И меня будто ударило током.
Кира.
Полностью голая. Она сидела сверху на нём, на моём отце. Волосы растрёпаны, глаза блестят, губы в улыбке.
Отец откинулся на спинку дивана, руки лениво держали её бёдра. Лицо… Господи. Я никогда его таким не видела. Довольный, расслабленный, будто мир принадлежал ему и эта сцена — самое естественное, что может быть.
Её смех резал, как нож. Звонкий, довольный, предательский.
Я стояла за стеной, не дышала, но каждая секунда превращалась в пытку.
Отец лениво скользнул ладонью по её груди, сжал, и она выгнулась, запрокидывая голову.

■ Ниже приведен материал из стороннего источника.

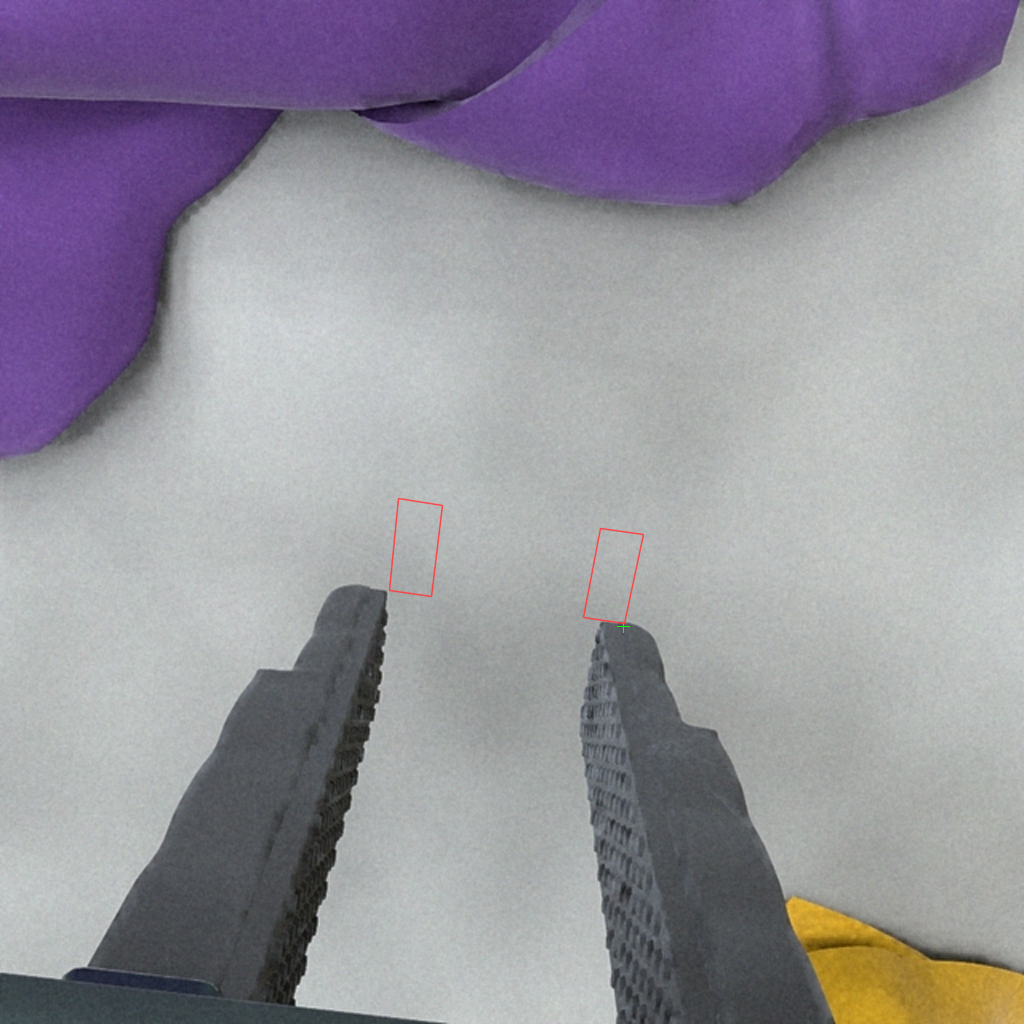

— Виктор… — протянула она, а он наклонился ближе, прошептал что-то прямо ей на ухо. Я не слышала слов, но видела её реакцию — очередной, мерзкий, звонкий смех.
Эта тварь.
Та, кого я считала подругой. Та, кому доверяла секреты, кто ходил со мной по магазинам, делал селфи, обнимал за плечи.
А она сейчас сидит на моём отце, крутит задницей и смеётся, будто всё это её мир.
И вдруг её голос.
Я сначала не поверила, что она вообще осмелится.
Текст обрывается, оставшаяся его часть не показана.